Ich halte das schon für denkbar, Trump operiert mit seinen Tweets am Rande des Abgrunds. Trump hat schon immer geprahlt, dass er ein erfahrener Dealmaker sei; mit einer ähnlichen Druckkulisse war er bei den Nafta-Abkommen zwar erfolgreich. Damals setzte sich Trump bei einem Freihandelsabkommen gegenüber Kanada durch. Jetzt ist es jedoch denkbar, dass er den Bogen überspannt hat. Der Ball liegt nun erst mal im Feld der Chinesen. Oder Trump rudert mal wieder zurück, auch das hat er ja schon oft getan.


Auch Trumps Außenpolitik war in letzter Zeit oft von Druck geprägt, teilweise auch militärischem. Sind jetzt Flugzeugträger und Kriegsschiffe die neue Strategie, den Iran, China und alle anderen Gegner einzuschüchtern?
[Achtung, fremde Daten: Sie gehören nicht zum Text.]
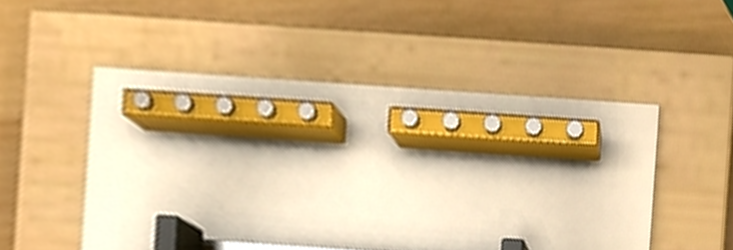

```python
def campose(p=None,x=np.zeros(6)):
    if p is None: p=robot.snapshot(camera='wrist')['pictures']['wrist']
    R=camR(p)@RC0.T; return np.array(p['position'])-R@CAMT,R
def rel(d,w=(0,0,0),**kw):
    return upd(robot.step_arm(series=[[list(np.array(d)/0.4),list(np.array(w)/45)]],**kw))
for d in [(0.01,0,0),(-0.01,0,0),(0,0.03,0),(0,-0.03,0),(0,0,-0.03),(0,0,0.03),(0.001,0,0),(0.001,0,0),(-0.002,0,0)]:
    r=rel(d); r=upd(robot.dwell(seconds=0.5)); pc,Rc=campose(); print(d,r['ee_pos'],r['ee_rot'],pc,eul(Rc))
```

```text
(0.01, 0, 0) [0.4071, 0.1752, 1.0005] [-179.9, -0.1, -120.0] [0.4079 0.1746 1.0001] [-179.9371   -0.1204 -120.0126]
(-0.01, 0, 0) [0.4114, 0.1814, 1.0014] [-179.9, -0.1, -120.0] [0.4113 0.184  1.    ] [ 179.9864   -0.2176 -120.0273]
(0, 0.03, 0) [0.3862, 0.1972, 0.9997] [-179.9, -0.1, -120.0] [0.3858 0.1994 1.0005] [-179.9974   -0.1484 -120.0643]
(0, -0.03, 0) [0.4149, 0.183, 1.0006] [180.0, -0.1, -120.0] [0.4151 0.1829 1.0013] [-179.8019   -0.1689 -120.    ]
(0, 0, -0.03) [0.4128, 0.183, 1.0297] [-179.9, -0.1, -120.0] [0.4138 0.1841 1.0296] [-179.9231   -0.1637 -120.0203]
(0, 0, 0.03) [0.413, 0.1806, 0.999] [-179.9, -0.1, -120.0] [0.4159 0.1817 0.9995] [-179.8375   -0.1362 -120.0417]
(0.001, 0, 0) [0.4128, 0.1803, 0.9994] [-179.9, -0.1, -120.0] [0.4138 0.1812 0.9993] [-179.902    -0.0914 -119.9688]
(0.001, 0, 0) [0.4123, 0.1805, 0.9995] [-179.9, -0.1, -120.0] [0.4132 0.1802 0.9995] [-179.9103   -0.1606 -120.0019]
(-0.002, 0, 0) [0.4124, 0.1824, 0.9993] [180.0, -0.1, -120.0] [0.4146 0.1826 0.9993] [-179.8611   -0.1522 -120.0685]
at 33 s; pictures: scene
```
Trump ist, was den militärischen Bereich angeht, eher zögerlich. Sein Sicherheitsberater Bolton und auch Außenminister Pompeo sind bei militärischem Druck schneller bei der Hand, und setzen auf eine Demonstration militärischer Macht, die andere Länder einschüchtern soll. Auf China können die Amerikaner aber nur sehr begrenzt Druck mit militärischen Mitteln ausüben; die Chinesen haben selbst eine starke Armee, in die sie in den letzten Jahren viel Geld gesteckt haben. Deshalb sind die wirtschaftlichen Verhandlungen so schwierig und zäh. Wir erleben gerade phänotypisch bei diesen Verhandlungen, welche enorme Rolle China wirtschaftspolitisch auf der Welt mittlerweile einnimmt – und wie schwierig die Verhandlungen mit dem Land sind.